Милитаризация народного сознания служила двум целям. Во-первых, эта была своего рода форма социальной дисциплины; и во вторых – она поощряла активную психологическую подготовку к будущей великой войне, которая пока существовала только в воображении. Дисциплину трудовым ресурсам можно было привить путем внедрения языка приказов и военной службы. Советские трудовые коллективы в годы первого пятилетнего плана стали объединяться в «ударные бригады» по аналогии с «ударными армиями» во время войны. Начиная с 1938 года в Германии и с 1932 года в Советском Союзе оба правительства создали законодательную базу, дававшую право призывать рабочую силу для выполнения задач, которые представляли большое значение для обороны. Трудовой кодекс в Советском Союзе рассматривал рабочую силу как непокорных рекрутов, старающихся увернуться от работы или уйти в самоволку. Кодекс 1940 года начал настоящую войну против промышленных рабочих и служащих, заставляя их расплачиваться за отсутствие усердия на рабочем месте более длительными переработками и более суровыми наказаниями. Наблюдения показали, что те трудящиеся, кто прошел через молодежные движения и трудовую службу, с большей готовностью принимали изменения политической реальности и ужесточение дисциплины по сравнению с более старыми работниками, которые привыкли к большей независимости действий. На германском огромном новом заводе «Фольксваген», основанном в 1939 году, молодые ученики, которые обучались в специальном тренировочном центре с военным режимом, носили военного типа униформу, слушали лекции о преданности «трудовому фронту» и назывались «солдатами труда»76.
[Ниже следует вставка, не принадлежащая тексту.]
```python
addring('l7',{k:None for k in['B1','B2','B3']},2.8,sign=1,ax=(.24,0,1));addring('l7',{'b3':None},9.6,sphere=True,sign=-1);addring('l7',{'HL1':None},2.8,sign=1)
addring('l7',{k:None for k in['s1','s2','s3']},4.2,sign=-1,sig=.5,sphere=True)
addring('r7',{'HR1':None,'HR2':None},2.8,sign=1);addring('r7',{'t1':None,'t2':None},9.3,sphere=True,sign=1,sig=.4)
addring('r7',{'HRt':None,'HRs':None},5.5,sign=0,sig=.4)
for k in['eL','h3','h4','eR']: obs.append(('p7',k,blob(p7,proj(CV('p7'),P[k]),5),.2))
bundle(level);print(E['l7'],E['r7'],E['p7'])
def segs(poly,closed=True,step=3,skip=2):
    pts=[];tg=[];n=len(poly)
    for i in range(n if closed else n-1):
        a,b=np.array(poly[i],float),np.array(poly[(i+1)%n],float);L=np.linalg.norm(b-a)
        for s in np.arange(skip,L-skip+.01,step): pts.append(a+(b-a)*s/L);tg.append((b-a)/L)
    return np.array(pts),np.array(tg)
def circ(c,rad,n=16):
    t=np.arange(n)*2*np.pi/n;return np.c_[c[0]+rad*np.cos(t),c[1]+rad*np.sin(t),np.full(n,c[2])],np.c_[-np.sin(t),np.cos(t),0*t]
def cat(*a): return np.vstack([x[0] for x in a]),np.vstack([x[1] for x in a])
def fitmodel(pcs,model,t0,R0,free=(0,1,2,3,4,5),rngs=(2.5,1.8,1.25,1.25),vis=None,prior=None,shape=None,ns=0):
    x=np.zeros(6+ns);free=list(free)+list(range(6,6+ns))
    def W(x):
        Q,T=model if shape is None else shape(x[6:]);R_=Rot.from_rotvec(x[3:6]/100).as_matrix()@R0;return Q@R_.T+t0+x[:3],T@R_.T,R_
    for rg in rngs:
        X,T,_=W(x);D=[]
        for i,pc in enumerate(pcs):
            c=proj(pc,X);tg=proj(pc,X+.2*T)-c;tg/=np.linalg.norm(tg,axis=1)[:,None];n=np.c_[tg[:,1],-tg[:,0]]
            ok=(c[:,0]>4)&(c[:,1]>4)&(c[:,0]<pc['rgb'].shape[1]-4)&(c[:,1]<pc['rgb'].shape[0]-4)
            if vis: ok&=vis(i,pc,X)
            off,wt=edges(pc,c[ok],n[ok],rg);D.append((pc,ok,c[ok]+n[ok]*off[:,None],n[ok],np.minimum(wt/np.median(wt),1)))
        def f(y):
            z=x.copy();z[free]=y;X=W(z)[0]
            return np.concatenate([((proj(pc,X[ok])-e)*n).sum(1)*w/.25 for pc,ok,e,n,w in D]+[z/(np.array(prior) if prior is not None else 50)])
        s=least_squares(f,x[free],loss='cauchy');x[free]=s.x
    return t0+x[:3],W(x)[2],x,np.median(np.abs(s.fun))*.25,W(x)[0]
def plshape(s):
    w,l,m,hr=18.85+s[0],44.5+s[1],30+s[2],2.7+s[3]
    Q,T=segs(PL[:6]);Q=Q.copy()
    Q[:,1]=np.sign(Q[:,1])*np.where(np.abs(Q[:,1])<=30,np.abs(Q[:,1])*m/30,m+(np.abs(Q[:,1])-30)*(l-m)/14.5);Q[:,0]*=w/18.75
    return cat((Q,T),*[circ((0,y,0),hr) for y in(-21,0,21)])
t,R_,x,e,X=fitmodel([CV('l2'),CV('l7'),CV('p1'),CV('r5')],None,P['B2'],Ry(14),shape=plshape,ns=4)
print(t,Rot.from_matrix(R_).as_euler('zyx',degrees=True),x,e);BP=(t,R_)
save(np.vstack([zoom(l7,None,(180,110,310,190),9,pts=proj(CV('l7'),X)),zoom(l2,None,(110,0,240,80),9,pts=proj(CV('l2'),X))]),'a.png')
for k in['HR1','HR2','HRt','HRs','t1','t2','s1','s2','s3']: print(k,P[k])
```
Последний инструмент репрессий в каждом из государств – концентрационные лагеря – были созданы по образу и подобию военных баз. Пародия на военную рутину – ежедневная поверка на плацу, маршировка в колонне в грубой форме, казармы, беспощадная командная структура – может рассматриваться как часть более широкого процесса мобилизации каждого члена сообщества для службы нации, включая и политических оппонентов, и так называемых «асоциальных элементов».